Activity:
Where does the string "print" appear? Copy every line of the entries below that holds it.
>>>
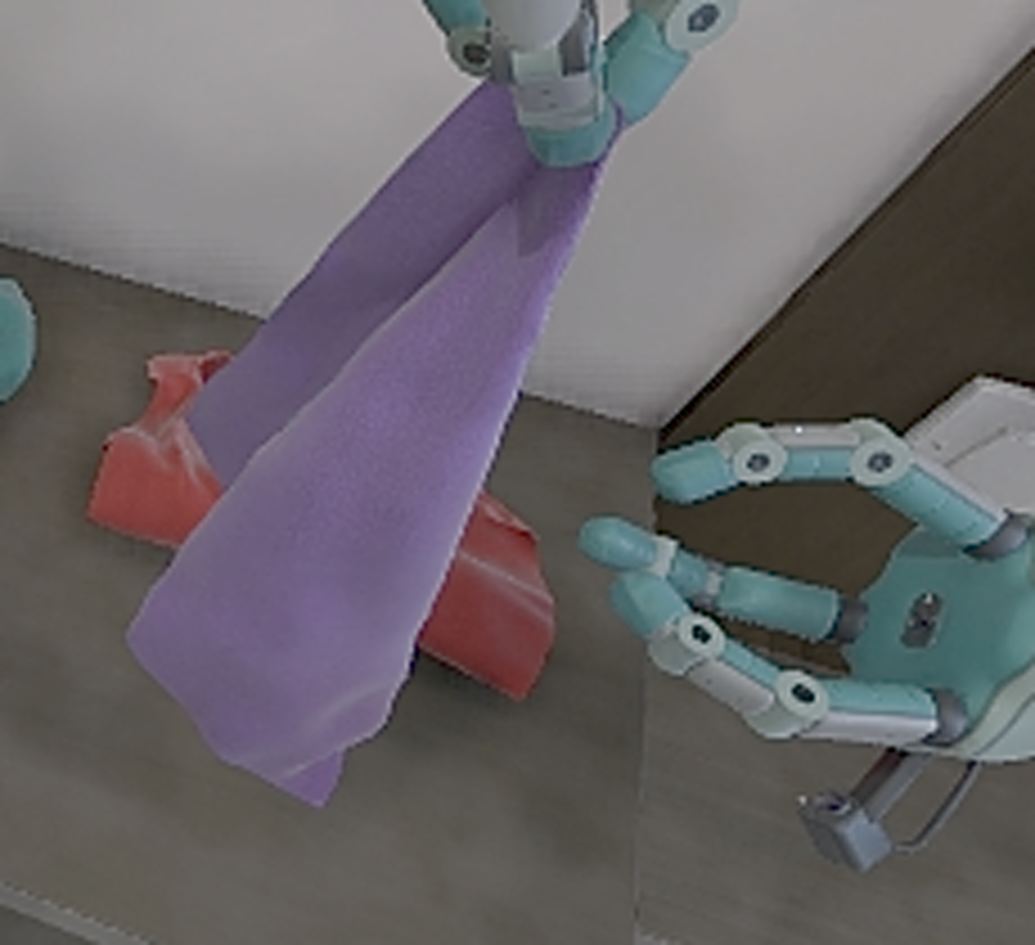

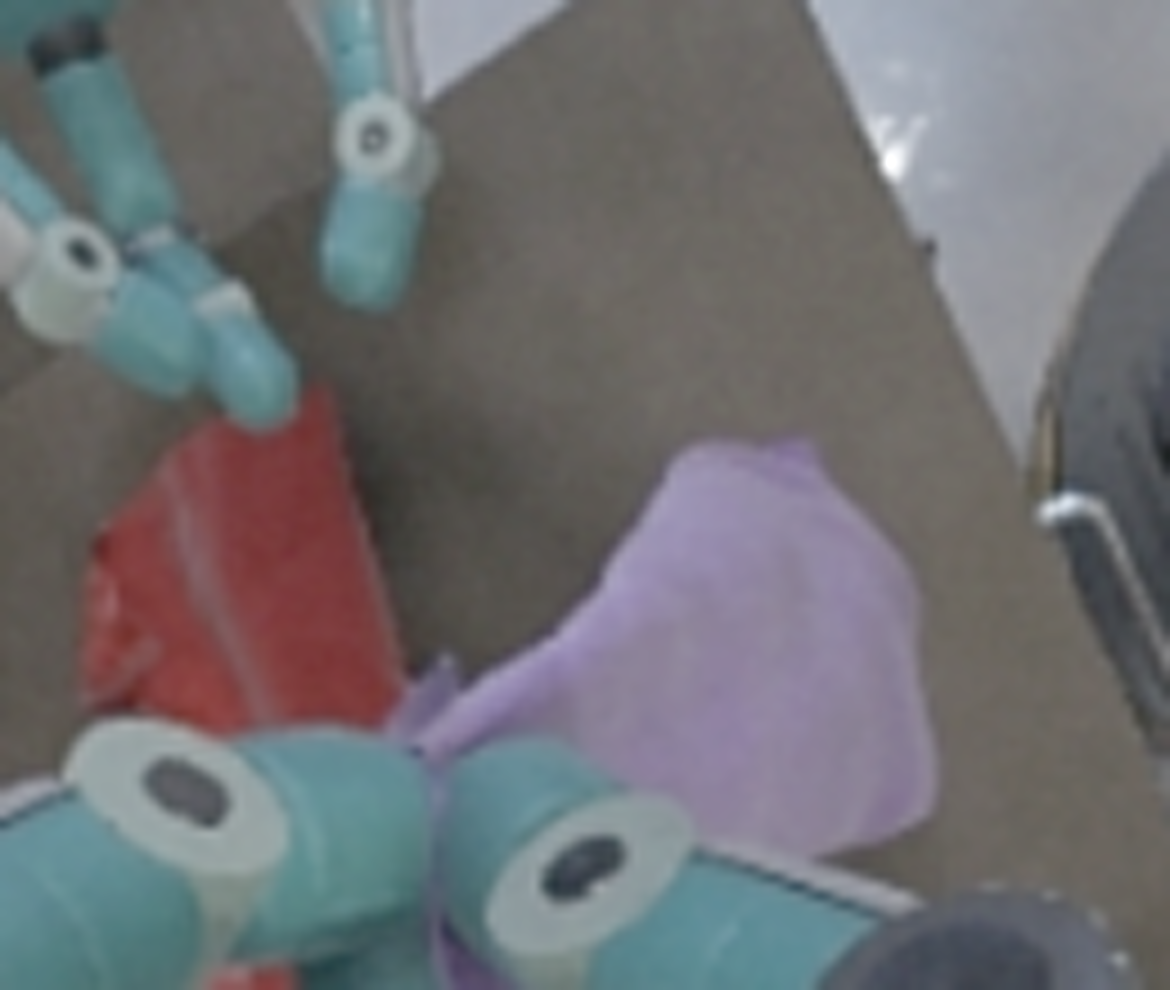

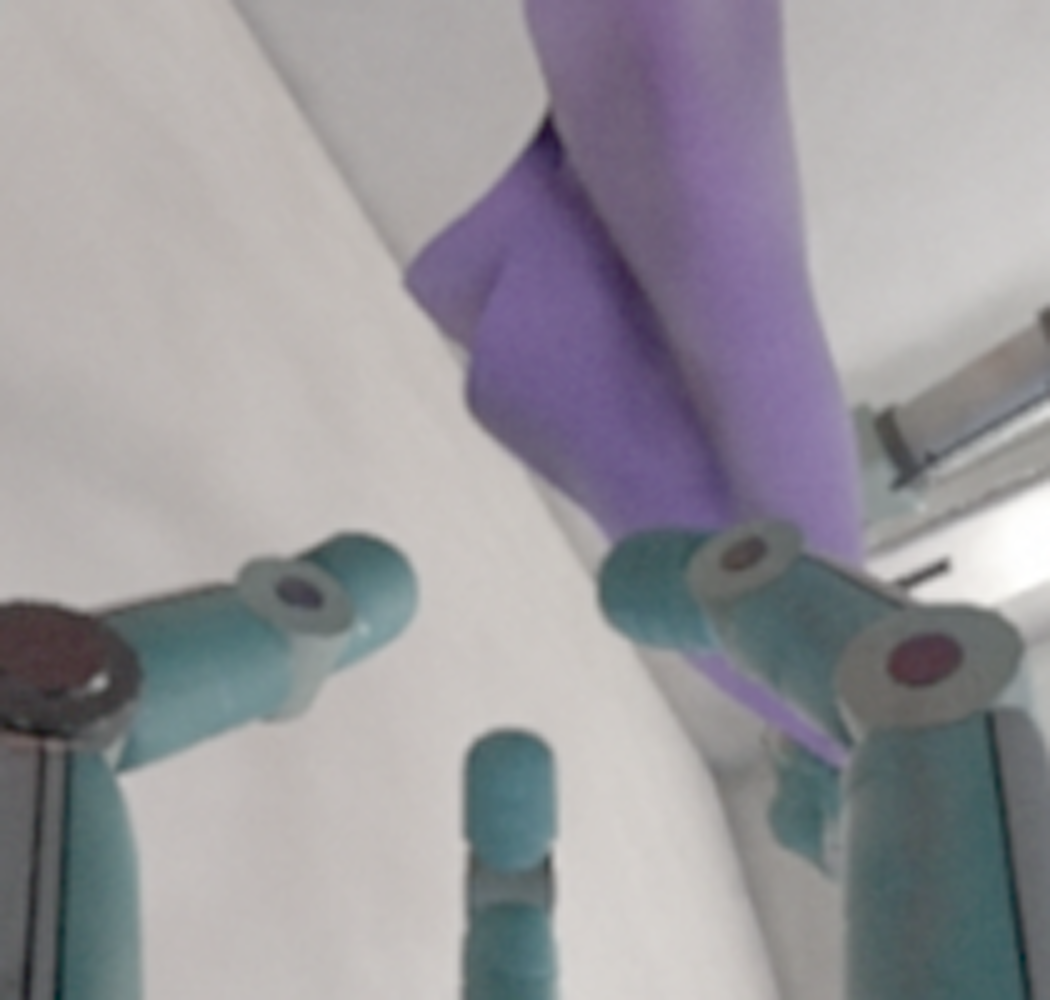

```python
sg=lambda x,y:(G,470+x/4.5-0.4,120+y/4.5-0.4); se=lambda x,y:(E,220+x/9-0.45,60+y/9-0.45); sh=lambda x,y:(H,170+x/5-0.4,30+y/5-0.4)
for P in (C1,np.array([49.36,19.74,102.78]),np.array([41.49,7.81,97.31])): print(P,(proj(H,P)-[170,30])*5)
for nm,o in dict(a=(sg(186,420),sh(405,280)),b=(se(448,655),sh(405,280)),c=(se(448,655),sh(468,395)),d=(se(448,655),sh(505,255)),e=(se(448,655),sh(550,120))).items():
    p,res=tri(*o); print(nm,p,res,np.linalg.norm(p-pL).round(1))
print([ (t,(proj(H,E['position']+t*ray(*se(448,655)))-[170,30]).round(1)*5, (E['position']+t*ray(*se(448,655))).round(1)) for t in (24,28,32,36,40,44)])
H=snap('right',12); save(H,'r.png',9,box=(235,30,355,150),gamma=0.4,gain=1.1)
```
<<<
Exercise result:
for P in (C1,np.array([49.36,19.74,102.78]),np.array([41.49,7.81,97.31])): print(P,(proj(H,P)-[170,30])*5)
    p,res=tri(*o); print(nm,p,res,np.linalg.norm(p-pL).round(1))
print([ (t,(proj(H,E['position']+t*ray(*se(448,655)))-[170,30]).round(1)*5, (E['position']+t*ray(*se(448,655))).round(1)) for t in (24,28,32,36,40,44)])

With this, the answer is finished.